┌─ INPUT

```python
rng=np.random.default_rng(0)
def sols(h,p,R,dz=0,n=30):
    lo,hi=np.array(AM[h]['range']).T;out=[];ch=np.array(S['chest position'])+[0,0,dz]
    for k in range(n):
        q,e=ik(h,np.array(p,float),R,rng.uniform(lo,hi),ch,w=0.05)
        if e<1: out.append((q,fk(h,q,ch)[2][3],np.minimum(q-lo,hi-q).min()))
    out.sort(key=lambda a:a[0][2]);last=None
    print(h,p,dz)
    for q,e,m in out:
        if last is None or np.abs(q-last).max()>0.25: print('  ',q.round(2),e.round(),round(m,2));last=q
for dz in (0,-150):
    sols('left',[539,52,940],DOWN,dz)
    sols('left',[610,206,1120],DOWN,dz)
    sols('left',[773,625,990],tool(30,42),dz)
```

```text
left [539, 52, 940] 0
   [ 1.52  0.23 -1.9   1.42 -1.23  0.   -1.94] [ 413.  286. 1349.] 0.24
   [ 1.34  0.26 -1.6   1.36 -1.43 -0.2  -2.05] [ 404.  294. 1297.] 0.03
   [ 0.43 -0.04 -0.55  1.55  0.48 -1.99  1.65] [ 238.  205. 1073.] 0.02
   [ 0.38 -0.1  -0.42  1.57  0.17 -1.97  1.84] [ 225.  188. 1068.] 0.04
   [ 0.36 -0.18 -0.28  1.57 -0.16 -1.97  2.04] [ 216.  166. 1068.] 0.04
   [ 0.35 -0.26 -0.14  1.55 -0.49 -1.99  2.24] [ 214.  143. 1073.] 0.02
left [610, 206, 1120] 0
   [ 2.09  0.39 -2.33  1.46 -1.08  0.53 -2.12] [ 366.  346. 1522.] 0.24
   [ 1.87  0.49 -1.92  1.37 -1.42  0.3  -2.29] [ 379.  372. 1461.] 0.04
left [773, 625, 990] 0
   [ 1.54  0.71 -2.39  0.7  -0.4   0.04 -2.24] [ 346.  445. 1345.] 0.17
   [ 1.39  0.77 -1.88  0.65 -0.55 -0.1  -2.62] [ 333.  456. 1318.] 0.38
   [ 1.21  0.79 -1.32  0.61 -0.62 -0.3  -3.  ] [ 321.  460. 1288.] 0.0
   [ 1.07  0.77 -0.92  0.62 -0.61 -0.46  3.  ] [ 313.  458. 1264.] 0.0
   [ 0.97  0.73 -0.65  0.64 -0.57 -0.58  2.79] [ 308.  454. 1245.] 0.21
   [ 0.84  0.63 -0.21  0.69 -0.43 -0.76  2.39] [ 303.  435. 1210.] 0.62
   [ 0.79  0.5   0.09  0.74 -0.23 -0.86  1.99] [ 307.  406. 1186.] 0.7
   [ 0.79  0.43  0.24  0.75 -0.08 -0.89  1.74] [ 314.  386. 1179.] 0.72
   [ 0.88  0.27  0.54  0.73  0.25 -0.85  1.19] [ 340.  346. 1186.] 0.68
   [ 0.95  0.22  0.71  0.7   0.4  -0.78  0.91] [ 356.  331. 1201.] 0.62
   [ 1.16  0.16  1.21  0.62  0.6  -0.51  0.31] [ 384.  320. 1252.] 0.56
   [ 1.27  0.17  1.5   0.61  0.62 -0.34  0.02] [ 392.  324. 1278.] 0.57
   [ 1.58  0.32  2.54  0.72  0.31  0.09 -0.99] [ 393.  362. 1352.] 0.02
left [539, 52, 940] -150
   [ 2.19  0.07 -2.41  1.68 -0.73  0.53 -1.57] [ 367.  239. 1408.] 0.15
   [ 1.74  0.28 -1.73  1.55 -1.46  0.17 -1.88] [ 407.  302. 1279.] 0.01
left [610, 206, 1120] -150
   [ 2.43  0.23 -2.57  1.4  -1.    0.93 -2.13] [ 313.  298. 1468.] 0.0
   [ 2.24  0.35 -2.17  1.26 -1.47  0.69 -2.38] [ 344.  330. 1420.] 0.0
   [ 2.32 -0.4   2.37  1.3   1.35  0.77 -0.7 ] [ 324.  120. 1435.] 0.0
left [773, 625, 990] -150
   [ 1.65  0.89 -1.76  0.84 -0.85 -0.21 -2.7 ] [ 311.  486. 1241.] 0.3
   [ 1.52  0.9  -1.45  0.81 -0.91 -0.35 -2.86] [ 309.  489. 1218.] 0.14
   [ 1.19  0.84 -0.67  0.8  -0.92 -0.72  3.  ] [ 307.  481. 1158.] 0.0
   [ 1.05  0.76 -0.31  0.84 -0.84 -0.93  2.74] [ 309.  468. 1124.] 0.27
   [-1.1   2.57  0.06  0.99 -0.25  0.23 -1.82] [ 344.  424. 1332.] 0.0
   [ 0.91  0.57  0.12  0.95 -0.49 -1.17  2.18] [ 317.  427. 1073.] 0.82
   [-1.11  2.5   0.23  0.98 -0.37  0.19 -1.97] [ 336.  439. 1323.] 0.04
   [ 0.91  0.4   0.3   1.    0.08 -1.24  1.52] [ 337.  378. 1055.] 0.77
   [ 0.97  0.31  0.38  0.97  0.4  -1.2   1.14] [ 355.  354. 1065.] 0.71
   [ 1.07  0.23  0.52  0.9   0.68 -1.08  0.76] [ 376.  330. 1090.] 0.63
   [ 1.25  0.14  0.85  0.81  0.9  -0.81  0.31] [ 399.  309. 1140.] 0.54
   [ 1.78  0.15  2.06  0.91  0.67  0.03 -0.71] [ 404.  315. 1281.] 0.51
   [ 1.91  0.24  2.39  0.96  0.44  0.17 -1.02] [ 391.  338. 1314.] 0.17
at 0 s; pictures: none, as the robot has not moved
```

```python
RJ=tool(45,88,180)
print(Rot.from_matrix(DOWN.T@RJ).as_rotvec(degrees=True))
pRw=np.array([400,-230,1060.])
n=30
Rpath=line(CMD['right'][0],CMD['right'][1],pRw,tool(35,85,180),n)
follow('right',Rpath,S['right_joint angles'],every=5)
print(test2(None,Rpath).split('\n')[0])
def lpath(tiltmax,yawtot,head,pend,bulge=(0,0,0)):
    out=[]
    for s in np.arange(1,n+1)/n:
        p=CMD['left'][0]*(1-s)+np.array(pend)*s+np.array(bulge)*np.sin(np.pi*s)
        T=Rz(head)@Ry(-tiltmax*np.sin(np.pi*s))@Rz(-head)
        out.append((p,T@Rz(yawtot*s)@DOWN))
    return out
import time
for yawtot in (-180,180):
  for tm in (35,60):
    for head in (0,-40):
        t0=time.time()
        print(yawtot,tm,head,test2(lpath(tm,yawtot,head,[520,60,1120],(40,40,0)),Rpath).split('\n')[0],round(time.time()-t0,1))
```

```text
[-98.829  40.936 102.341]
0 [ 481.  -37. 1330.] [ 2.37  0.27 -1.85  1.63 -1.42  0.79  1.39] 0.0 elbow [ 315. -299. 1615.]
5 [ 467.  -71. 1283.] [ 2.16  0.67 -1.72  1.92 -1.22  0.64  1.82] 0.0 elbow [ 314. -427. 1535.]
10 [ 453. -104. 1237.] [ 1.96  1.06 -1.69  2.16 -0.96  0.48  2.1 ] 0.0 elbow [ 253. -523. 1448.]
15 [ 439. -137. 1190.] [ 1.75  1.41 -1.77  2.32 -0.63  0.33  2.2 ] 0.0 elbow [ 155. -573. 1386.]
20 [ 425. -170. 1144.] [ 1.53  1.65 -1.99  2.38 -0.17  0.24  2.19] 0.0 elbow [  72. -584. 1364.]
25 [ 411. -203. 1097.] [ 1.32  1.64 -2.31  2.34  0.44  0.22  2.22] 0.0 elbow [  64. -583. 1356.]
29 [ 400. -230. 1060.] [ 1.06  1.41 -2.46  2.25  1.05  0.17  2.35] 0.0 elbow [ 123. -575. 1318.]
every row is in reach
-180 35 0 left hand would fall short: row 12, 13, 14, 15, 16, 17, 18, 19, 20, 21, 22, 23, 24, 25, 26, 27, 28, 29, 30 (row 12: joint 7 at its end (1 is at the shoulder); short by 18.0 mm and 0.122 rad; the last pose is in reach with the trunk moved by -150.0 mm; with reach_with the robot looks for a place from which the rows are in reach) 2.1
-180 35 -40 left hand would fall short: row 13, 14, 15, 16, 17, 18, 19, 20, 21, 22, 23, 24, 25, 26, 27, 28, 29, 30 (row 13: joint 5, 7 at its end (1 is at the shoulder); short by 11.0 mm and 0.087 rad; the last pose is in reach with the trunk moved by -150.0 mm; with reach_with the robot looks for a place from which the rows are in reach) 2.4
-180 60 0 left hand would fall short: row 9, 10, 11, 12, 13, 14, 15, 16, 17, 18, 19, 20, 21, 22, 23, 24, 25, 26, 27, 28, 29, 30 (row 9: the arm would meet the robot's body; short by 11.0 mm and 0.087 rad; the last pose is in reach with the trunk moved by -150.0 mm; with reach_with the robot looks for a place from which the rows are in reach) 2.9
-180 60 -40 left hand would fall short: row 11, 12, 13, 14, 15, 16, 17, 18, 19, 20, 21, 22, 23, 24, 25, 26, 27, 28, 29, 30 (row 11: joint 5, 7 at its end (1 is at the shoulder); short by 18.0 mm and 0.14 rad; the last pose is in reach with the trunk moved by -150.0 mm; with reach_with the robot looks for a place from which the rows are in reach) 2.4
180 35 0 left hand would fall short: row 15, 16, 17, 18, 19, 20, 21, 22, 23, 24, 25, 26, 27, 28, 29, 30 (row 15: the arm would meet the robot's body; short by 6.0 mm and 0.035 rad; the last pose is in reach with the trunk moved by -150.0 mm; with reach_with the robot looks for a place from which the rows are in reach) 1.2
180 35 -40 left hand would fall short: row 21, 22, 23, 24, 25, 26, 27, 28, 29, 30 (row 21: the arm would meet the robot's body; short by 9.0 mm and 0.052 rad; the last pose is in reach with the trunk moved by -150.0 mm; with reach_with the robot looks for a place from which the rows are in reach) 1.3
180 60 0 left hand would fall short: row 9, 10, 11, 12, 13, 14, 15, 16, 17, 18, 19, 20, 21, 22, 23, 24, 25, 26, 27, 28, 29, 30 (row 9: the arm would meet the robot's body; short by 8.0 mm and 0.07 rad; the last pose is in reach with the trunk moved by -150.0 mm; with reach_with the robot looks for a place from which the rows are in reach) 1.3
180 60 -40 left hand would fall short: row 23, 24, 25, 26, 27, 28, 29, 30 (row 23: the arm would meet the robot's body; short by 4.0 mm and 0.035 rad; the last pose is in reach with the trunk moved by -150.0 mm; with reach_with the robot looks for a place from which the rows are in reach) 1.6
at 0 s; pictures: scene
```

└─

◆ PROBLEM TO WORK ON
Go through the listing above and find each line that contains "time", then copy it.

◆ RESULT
import time
        t0=time.time()
        print(yawtot,tm,head,test2(lpath(tm,yawtot,head,[520,60,1120],(40,40,0)),Rpath).split('\n')[0],round(time.time()-t0,1))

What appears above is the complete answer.